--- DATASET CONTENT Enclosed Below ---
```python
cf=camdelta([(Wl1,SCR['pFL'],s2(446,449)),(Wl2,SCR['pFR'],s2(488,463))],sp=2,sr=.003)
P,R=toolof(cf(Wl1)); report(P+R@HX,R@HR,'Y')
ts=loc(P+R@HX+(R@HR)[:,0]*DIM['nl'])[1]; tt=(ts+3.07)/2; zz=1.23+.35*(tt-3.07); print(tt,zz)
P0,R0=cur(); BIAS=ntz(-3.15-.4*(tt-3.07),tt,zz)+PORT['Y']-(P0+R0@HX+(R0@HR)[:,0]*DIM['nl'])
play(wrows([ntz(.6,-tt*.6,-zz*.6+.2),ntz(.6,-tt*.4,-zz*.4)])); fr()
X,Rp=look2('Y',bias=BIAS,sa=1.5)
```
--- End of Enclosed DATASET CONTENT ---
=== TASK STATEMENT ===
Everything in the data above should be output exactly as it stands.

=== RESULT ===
```python
cf=camdelta([(Wl1,SCR['pFL'],s2(446,449)),(Wl2,SCR['pFR'],s2(488,463))],sp=2,sr=.003)
P,R=toolof(cf(Wl1)); report(P+R@HX,R@HR,'Y')
ts=loc(P+R@HX+(R@HR)[:,0]*DIM['nl'])[1]; tt=(ts+3.07)/2; zz=1.23+.35*(tt-3.07); print(tt,zz)
P0,R0=cur(); BIAS=ntz(-3.15-.4*(tt-3.07),tt,zz)+PORT['Y']-(P0+R0@HX+(R0@HR)[:,0]*DIM['nl'])
play(wrows([ntz(.6,-tt*.6,-zz*.6+.2),ntz(.6,-tt*.4,-zz*.4)])); fr()
X,Rp=look2('Y',bias=BIAS,sa=1.5)
```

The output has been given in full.